Overview of MDMA-related Literature for February 2002
Two retrospective comparisons of ecstasy users and non-users (Morgan et al. 2002; Reneman et al. 2002), one examination of ecstasy user demographics (Strote et al. 2002), one review paper (Teter 2001), and seven in-vitro and non-human animal studies (Bankson and Cunningham 2002; Fone et al. 2002; Mechan et al. 2002; Whitworth et al. 2002; Winsaur et al. 2002; Young et al. 2002) were located during this time period.
Memory versus Psychological Problems
Current and former ecstasy users were found in one retrospective study (Morgan et al. 2002) to have impaired verbal recall and increased behavioral impulsivity when compared with polydrug using or non-drug using controls.
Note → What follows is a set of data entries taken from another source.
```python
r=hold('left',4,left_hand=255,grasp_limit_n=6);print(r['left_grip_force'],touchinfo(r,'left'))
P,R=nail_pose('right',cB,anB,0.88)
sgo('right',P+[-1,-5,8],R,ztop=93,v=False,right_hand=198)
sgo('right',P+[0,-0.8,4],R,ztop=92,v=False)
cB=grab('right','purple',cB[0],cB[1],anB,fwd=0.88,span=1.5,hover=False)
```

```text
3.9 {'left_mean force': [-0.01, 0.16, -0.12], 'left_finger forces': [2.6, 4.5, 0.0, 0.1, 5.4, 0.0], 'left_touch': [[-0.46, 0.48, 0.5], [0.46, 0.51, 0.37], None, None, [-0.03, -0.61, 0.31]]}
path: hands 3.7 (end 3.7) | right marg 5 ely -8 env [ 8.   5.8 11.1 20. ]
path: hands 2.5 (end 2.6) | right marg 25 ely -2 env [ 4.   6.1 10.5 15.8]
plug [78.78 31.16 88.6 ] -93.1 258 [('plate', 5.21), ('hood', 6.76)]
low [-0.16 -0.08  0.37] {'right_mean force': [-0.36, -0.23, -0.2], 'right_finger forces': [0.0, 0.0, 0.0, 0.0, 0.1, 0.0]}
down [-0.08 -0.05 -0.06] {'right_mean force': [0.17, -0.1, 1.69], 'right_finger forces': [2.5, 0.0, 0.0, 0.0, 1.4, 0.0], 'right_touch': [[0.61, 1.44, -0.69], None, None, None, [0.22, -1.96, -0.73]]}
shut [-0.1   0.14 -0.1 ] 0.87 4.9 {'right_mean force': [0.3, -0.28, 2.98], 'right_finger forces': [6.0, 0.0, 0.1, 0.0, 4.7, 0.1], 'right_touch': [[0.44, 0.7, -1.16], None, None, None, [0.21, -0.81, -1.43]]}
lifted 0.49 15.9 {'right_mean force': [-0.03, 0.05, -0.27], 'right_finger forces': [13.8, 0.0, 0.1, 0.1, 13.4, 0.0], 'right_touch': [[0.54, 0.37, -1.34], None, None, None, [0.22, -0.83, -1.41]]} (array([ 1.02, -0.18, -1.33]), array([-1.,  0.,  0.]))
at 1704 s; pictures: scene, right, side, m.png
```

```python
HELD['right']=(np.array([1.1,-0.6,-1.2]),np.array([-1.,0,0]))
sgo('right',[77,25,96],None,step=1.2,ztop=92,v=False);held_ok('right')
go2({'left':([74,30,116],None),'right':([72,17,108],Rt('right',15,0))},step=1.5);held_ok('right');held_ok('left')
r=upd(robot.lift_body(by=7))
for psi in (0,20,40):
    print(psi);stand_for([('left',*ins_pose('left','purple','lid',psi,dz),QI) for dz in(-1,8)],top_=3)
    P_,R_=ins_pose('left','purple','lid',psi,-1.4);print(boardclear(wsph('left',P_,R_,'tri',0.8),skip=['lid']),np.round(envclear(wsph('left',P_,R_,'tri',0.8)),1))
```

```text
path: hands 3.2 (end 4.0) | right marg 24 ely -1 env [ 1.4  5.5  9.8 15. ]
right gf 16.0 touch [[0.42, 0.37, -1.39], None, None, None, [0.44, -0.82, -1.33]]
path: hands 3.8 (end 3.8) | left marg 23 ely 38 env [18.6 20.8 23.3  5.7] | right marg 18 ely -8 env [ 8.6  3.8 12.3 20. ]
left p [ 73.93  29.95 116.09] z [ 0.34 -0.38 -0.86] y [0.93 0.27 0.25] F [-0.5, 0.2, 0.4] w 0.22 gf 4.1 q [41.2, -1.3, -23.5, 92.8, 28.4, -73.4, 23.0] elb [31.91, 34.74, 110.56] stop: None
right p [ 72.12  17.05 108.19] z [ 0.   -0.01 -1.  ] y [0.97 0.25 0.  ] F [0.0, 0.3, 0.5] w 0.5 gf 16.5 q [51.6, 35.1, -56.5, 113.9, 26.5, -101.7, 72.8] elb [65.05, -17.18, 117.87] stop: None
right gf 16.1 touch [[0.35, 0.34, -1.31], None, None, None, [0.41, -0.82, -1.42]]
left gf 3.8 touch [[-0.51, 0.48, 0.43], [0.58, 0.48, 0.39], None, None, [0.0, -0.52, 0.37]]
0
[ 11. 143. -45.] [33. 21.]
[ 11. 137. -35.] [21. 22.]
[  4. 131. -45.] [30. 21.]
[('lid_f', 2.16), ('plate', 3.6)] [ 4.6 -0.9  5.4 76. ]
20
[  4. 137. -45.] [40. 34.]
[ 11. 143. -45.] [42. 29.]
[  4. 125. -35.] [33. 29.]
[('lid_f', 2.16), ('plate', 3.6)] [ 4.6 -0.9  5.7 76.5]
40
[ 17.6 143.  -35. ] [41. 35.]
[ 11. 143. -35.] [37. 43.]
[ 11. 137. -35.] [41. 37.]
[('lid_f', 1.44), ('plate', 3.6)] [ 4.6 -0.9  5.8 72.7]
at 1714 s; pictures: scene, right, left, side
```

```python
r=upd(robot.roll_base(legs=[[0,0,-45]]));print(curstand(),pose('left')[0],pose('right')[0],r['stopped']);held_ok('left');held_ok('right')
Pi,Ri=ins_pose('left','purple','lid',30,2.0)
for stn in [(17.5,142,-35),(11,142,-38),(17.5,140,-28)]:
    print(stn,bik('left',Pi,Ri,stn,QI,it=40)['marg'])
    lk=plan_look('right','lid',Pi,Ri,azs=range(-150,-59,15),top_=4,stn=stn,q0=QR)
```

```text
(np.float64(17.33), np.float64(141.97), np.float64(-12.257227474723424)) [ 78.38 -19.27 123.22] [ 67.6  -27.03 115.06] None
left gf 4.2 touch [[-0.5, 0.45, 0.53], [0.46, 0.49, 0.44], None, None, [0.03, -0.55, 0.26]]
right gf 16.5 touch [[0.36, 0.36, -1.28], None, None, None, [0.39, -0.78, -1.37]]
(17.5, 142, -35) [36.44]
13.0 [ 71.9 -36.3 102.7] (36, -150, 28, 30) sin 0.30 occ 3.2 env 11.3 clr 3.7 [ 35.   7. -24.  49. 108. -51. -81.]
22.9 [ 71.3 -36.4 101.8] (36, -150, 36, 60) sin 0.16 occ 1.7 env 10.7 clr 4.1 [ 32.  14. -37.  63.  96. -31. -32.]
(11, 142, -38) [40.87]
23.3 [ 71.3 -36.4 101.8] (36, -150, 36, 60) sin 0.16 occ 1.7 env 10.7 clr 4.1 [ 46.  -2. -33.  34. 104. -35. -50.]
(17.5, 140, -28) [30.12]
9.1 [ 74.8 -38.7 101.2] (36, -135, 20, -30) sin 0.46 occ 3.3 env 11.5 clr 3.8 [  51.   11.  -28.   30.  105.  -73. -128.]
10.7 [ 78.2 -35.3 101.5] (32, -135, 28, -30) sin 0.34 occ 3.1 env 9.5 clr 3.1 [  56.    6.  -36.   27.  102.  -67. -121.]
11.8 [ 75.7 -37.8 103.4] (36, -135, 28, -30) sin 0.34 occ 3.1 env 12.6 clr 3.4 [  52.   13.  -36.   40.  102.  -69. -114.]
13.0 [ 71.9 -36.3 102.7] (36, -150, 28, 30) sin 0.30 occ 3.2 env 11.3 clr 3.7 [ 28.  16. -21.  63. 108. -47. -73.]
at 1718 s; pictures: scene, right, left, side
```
However, number of self-reported psychological problems was more strongly associated with use of other drugs, such as cannabis, LSD or amphetamines, and not ecstasy use.
Imaging: Ecstasy and Amphetamine Users
An imaging study comparing ecstasy users who either did or did not report intentional use of amphetamines with non-user controls found ecstasy + amphetamine users had lower radioligand (Beta-CIT) binding ratios in presumably dopaminergic brain areas than those using ecstasy alone. The ecstasy-alone users had higher Beta-CIT binding than controls (Reneman et al 2002). These study findings do not support a link between ecstasy use and reduced dopamine function or parkinsonism.
Demographics
The demographic study (Strote et al. 2002) found that undergraduate ecstasy use (increased from 1997 to 2000) was associated with marijuana and other drug use.
Rats: Hyperthermia, Hyperactivity, Drug Discrimination
The pharmacology behind MDMA-induced hyperthermia in rats was examined in one study (Mechan et al. 2002). Another study investigated the pharmacology of MDMA-induced hyperactivity in rats (Bankson and Cunningham 2002). Stimulation of dopamine D1 receptors, presumably via MDMA-induced dopamine release, is implicated in the production of elevation in rat body temperature. The study authors propose that the ability of ketanserin to block MDMA-induced elevation in human body temperature (Liechti et al. 2000) result from adrenergic effects rather than through 5-HT2A antagonism. A series of experiments examining hyperactivity in rats after MDMA suggest that were it not for the activation of 5HT2C receptors (via serotonin release and perhaps also direct action), MDMA would apparently produce even more hyperactivity through dopamine-related pathways (Bankson and Cunningham 2002). In a drug discrimination study, MDMA partially substituted for the novel compound 5,6,7,8-tetrahydro-1,3-dioxolo[4,5-g]isoquinoline (TDIQ), a possible sign that the MDMA stimulus may be produced in part from 5HT1A or noradrenergic activity (Young and Glennon 2002).
Long Term Effects in Squirrel Monkeys
A neurotoxic regimen of MDMA failed to alter the effects of the serotonergic drugs mCPP and fenfluramine on a repeated acquisition task in squirrel monkeys (Winsaur et al. 2002). Given that 5-HT is greatly reduced in MDMA-treated monkeys, study findings raise questions as to whether MDMA neurotoxicity is specific to neurons not involved on task performance.
Rats: Behavioral Change Unrelated to Neurotoxicity
A demonstrably non-neurotoxic MDMA regimen in young rats reduced number of social interactions and enhanced cocaine-induced place preference (Fone et al. 2002), suggesting that changes in behavior cannot be used as indications of selective serotonergic neurotoxicity. At the same time, these findings suggest that even non-neurotoxic doses of MDMA could potentially change behavior.
Developmental Effects
An in vitro examination of embryonic rat brain slices found that MDMA, cocaine and fluoxetine may all influence the development of glutamatergic cells, which "borrow" serotonin as they develop (Whitworth et al. 2002).